Alfred Frick, an inadequate young German sailor who has put all his trust and belief in Hitler and his Aryan philosophies.

In addition the group has other strong characters that stay bonded to Vilkas, Beck and Stożek – an elderly shoemaker, a blind girl, a young boy  and an exceptionally tall woman – and these individuals give the group a range of voices and additional useful survival skills as they trek through the frozen winter landscape.

All of the central characters have rich back-stories that Sepetys exploits beautifully and the shadows of their past give the book their substance because the central story is really quite basic. These histories bring mystery, romance and jeopardy to what is an arduous and dangerous journey to escape the ultimate peril of capture, imprisonment and possible death. The richness and mystery of these backstories help to overcome one of the author’s biggest problems – we already know the outcome; we know it will end badly. What we don’t know, however, is whether Sepetys will save anyone and if she does, who.

The fact that we know this story must end disastrously gives the book a sense of fatality and, in this respect, it has similarities to Hardy’s famous poem about the sinking of the Titanic, The Convergence of the Twain. Hardy builds a story that tells how the boat and the iceberg become inseparably symbiotic and brought together by the inevitability of fate and Sepetys has taken us down the same route using a very similar set of devices to get there.

I’m not going to reveal here how the story plays out because you’ll want that kept fresh for when you read it yourself. What I can say is that, by the end, you’ll be absolutely gripped and emotionally drained by the experience.

But, I think it’s fair to say, the complex narrative device of using four points of view is not wholly successful – especially at the beginning. The storytelling baton passes from character to character far too frequently and I would have liked to have been given the chance to spend a little more time with each of them at the outset. The rapid cutting felt chaotic at times and meant that, at the beginning, it was quite confusing and hard to stick with. Such rapid transfer of the story from one  person to another worked against the development of distinct and clear-cut voices that would have allowed the reader to become familiar with the distinctive perspectives.

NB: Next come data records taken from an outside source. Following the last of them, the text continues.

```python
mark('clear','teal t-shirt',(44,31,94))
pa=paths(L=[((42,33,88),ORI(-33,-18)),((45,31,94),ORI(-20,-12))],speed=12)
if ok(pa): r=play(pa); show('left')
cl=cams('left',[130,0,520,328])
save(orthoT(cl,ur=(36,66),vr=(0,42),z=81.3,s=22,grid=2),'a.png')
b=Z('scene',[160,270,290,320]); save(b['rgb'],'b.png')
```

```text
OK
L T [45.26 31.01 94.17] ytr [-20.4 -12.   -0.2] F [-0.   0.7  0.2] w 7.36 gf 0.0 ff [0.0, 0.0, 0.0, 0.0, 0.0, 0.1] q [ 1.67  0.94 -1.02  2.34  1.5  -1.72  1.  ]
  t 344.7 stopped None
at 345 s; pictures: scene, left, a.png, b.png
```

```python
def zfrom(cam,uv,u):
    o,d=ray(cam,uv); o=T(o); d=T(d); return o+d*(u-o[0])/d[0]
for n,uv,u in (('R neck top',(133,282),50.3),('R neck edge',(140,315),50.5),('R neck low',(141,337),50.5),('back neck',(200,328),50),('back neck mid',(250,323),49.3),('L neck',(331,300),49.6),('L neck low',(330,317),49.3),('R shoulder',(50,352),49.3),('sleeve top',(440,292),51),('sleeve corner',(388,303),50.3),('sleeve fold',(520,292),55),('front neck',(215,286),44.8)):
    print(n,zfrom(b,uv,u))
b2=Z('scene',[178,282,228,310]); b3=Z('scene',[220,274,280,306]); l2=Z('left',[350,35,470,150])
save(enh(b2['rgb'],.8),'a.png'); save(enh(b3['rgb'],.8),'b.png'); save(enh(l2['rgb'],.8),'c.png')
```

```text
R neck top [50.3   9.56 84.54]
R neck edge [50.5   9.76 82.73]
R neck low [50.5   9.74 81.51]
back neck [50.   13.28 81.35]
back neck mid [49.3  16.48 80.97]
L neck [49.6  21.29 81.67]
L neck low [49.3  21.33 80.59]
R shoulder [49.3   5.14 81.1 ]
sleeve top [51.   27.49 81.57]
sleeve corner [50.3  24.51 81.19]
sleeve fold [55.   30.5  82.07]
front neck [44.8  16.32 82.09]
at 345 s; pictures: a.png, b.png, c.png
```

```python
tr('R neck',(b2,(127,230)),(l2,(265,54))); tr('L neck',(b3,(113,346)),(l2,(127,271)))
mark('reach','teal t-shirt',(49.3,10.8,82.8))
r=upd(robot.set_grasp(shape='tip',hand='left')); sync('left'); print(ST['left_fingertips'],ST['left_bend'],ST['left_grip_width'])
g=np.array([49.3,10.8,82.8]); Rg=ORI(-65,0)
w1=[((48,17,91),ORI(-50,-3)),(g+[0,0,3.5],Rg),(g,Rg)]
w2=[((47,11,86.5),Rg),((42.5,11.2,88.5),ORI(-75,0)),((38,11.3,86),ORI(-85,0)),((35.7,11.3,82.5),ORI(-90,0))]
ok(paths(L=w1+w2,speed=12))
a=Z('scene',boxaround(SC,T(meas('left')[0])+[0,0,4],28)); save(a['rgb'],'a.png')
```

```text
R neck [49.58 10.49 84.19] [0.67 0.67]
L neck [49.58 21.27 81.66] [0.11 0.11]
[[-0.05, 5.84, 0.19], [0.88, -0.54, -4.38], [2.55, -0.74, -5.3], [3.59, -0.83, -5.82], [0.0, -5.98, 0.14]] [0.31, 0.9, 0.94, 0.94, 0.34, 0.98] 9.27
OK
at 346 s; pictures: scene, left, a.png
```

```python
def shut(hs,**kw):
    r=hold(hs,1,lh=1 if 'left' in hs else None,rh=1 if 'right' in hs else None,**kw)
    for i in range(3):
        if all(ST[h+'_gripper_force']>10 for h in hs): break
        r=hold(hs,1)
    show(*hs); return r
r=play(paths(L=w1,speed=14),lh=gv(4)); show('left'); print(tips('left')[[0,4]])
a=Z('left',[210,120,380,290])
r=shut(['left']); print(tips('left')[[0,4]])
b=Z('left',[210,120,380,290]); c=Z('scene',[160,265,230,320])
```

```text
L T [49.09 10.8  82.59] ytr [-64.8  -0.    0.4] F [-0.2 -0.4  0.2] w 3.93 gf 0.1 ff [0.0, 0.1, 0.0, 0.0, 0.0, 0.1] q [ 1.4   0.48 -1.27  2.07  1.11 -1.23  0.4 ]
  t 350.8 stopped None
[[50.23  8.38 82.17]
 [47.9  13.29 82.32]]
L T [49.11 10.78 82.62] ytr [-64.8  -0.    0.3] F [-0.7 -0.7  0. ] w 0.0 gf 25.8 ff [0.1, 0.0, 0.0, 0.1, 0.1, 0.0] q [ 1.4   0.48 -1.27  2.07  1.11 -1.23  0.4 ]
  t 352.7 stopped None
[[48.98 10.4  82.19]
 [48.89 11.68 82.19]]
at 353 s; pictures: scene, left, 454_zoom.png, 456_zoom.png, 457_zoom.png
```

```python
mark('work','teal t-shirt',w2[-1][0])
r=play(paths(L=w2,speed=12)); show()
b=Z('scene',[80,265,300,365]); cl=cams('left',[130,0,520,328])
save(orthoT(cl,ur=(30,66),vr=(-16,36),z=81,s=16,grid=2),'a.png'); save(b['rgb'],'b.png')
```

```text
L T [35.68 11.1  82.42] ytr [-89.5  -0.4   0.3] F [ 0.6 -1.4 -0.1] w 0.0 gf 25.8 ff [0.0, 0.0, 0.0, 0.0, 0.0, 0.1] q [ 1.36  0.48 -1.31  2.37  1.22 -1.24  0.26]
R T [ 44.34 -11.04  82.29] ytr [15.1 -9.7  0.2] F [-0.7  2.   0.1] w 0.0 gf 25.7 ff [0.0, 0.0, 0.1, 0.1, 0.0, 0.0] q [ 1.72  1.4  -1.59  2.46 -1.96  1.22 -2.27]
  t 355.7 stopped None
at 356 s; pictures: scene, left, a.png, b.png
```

Having said that, I’m glad I stuck with it because 50 or 60 pages in you’ve become accustomed to the structure and you’ve been hooked by what might happen to the characters. When it was announced that the book had won the 2017 Carnegie Medal I was surprised – the competition was strong – but ultimately and despite my initial reservations I felt it was a worthy winner because it’s a rich broth of a book that is both a tragic and uplifting experience.